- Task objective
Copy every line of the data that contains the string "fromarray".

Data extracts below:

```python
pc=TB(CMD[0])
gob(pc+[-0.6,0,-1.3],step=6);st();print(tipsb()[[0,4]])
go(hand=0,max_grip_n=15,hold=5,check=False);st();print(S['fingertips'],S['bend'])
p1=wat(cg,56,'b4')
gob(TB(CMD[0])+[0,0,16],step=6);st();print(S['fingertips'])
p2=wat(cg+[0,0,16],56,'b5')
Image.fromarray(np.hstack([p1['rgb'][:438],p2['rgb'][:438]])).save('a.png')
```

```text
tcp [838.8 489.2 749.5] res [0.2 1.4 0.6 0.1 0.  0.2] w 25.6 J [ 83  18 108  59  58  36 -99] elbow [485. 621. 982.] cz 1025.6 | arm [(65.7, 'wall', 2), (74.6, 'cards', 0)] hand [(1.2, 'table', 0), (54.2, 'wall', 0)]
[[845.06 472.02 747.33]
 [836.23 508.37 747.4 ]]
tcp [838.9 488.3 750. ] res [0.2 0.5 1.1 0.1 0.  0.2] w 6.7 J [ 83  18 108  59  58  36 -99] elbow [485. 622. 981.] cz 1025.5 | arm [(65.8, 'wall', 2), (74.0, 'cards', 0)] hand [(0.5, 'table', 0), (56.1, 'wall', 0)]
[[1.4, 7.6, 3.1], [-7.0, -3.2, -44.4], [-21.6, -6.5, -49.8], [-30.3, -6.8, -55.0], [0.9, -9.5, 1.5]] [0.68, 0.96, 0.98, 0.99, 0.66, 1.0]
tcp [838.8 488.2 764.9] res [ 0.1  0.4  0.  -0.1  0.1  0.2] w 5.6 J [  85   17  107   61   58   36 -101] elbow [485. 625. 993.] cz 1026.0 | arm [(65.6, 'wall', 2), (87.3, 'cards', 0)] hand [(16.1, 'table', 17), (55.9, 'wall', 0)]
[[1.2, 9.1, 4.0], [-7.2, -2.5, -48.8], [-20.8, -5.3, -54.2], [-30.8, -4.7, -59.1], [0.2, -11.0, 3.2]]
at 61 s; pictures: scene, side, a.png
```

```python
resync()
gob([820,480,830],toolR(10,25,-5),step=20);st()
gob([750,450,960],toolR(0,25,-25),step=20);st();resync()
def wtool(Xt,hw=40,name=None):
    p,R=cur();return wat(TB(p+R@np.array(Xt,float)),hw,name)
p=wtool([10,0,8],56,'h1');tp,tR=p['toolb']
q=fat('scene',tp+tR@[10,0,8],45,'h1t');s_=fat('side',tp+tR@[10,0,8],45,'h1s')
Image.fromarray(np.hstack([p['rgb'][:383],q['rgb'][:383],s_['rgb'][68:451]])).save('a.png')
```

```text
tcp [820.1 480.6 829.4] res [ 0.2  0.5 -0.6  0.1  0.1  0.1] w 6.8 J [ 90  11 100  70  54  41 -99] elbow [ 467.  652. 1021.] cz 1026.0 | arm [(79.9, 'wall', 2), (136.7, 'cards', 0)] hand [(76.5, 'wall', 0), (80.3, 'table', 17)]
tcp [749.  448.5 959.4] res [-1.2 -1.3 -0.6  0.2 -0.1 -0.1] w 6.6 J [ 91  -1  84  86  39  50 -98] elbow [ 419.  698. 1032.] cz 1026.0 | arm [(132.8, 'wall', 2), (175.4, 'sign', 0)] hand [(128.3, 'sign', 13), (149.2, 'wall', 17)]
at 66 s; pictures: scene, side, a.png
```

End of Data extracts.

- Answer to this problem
Image.fromarray(np.hstack([p1['rgb'][:438],p2['rgb'][:438]])).save('a.png')
Image.fromarray(np.hstack([p['rgb'][:383],q['rgb'][:383],s_['rgb'][68:451]])).save('a.png')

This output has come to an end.